The control of blood vessel formation and function through the Von Willebrand Factor – Angiopoietin 2 pathway:in vitro, in vivo and patient studies

Abstract

Von Willebrand Factor (VWF) is a large glycoprotein synthesised by endothelial cells (EC) and megakaryocytes. Defects in VWF cause the most common inherited bleeding disorder in humans, Von Willebrand disease (VWD).

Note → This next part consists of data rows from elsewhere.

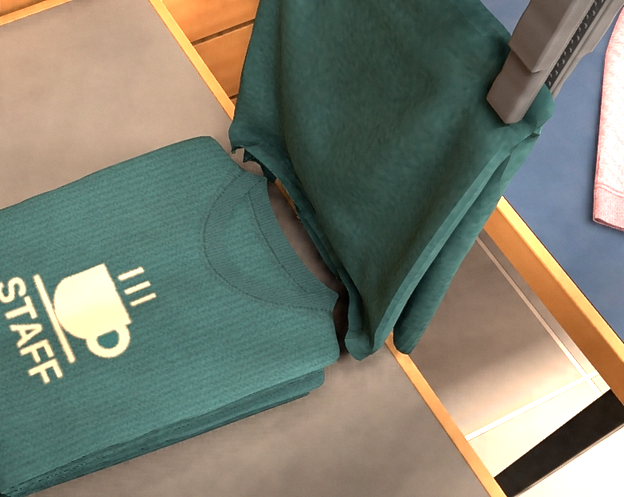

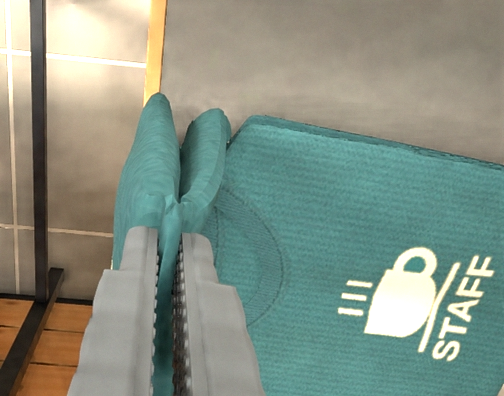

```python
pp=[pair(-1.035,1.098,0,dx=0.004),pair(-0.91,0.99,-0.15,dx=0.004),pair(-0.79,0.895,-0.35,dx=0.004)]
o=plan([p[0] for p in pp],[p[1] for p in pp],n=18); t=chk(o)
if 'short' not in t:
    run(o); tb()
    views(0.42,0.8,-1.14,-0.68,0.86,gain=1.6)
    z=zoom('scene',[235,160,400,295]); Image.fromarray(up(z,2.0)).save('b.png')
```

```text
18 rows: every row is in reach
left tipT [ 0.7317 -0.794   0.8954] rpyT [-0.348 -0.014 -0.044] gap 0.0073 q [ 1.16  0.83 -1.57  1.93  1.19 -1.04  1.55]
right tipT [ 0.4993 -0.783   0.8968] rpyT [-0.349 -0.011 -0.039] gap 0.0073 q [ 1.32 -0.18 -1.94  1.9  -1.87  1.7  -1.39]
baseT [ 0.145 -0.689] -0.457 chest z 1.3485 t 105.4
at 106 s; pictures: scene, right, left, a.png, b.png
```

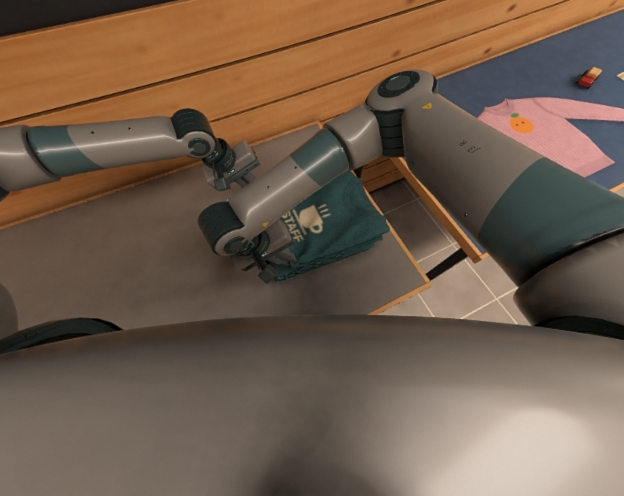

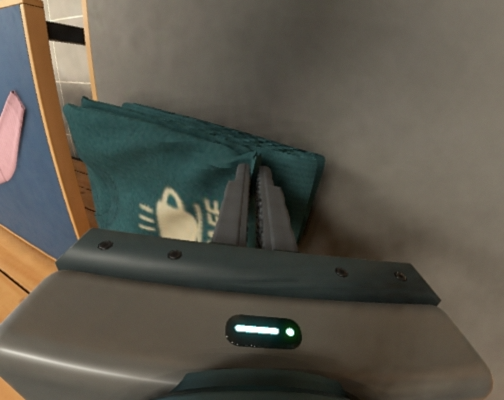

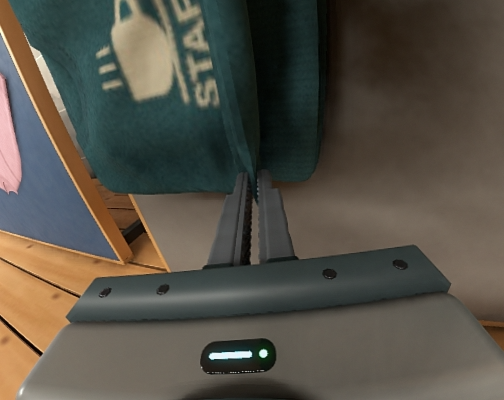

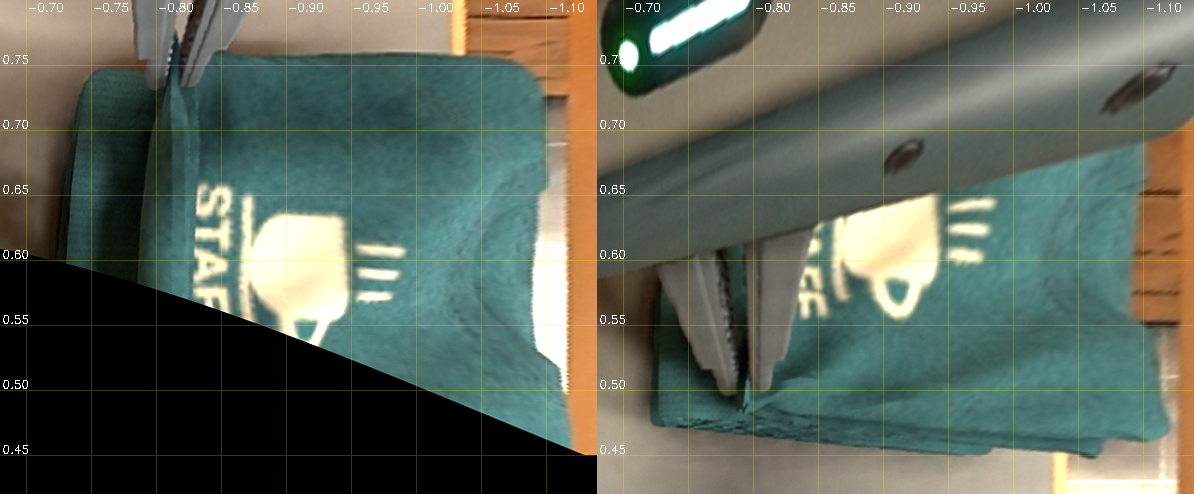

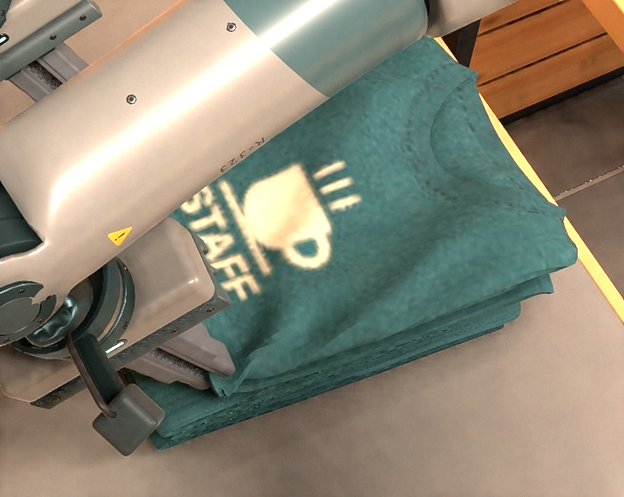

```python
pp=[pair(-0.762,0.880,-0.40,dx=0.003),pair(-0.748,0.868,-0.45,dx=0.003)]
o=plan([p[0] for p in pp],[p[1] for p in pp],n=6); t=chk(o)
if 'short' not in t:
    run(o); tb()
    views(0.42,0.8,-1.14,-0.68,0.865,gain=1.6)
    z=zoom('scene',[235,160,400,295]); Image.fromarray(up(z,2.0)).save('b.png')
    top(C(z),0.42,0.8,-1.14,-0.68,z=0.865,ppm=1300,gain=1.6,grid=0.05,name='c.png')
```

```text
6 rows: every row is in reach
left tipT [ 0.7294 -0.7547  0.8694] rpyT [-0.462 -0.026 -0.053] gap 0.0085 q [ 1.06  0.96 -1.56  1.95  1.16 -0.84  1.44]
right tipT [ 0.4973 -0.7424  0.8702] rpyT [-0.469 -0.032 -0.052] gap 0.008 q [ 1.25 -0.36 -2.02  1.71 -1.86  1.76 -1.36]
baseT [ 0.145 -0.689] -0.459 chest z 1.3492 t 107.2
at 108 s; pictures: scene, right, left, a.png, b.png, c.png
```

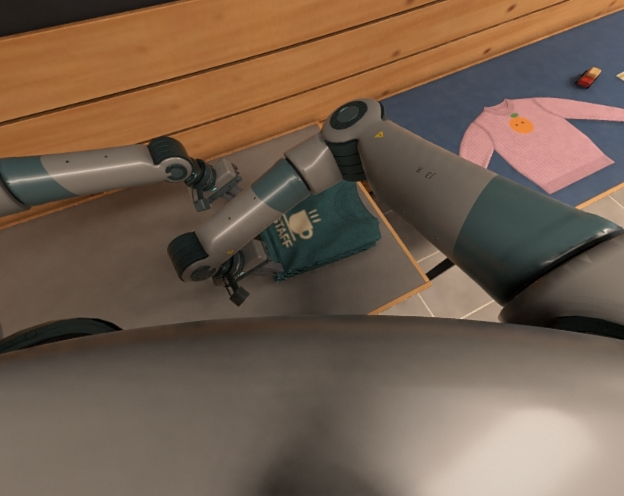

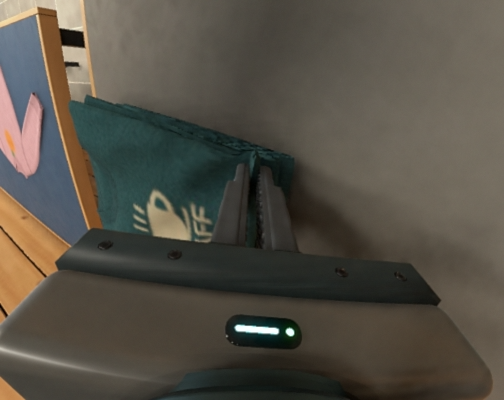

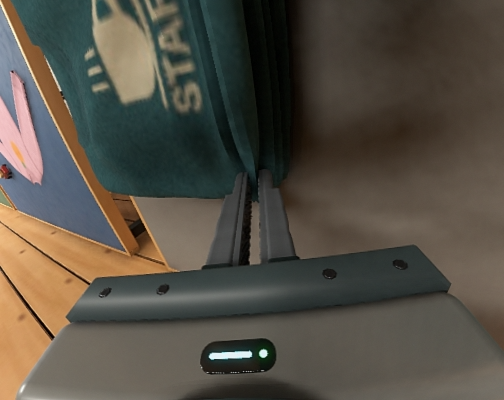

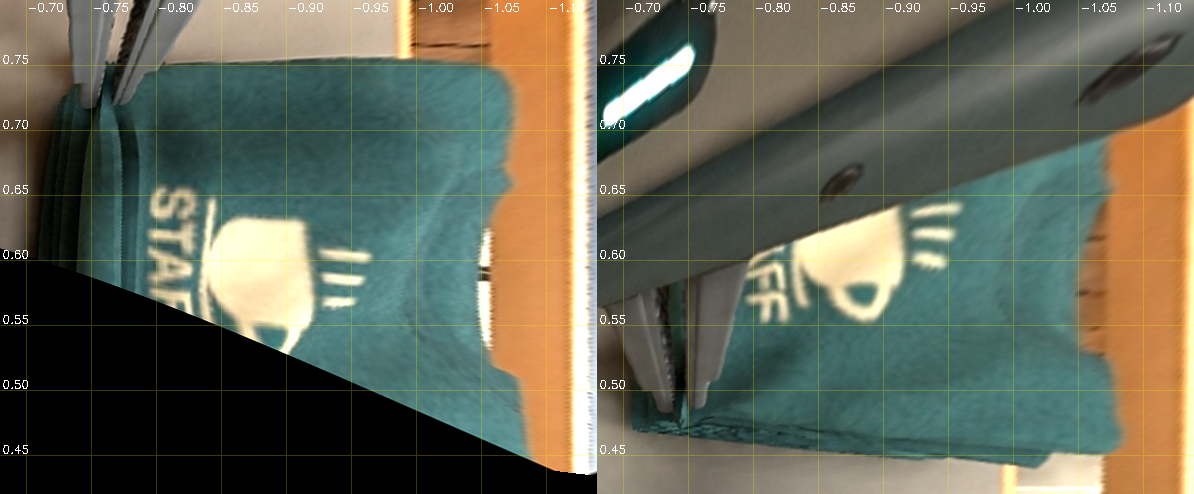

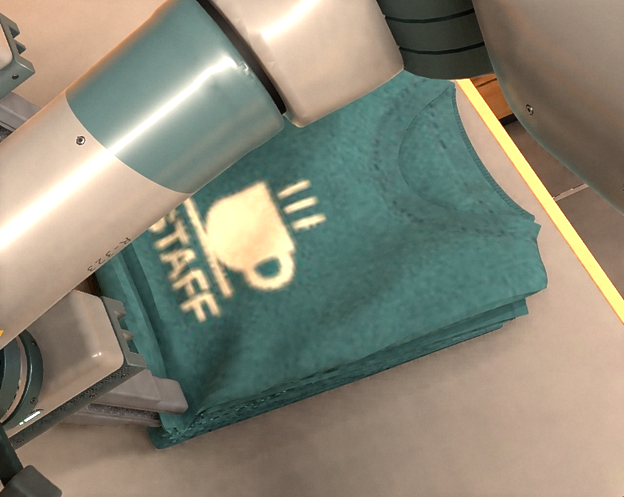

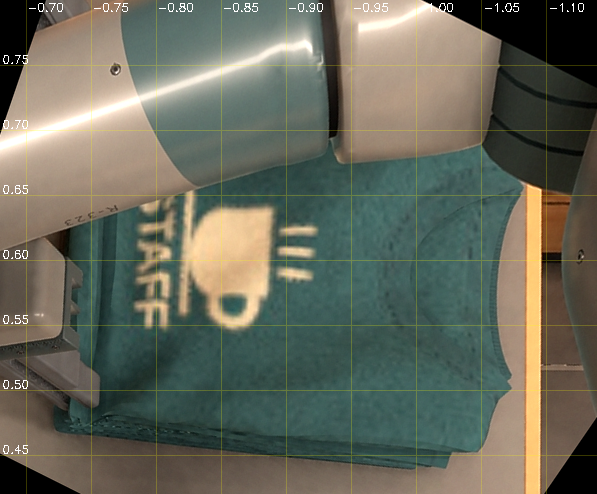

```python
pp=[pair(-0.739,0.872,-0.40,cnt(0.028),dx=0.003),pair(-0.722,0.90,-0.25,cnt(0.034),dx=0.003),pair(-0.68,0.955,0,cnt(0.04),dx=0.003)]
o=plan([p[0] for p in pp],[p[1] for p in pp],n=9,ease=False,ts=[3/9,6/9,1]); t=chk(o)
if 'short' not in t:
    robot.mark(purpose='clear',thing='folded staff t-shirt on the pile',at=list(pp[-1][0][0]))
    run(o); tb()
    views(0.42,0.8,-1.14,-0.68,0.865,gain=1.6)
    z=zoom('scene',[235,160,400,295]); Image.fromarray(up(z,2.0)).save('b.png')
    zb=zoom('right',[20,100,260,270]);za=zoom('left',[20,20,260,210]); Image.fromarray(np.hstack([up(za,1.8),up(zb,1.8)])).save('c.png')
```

Some patients with VWD present with vascular malformations in the gastrointestinal (GI) tract (angiodysplasia), which can lead to severe intractable bleeding. Angiodysplasia may be linked to the ability of VWF to regulate blood vessel formation. VWF drives the formation of Weibel Palade Bodies (WPB) which store a key regulator of angiogenesis and permeability, Angiopoietin 2 (Ang-2).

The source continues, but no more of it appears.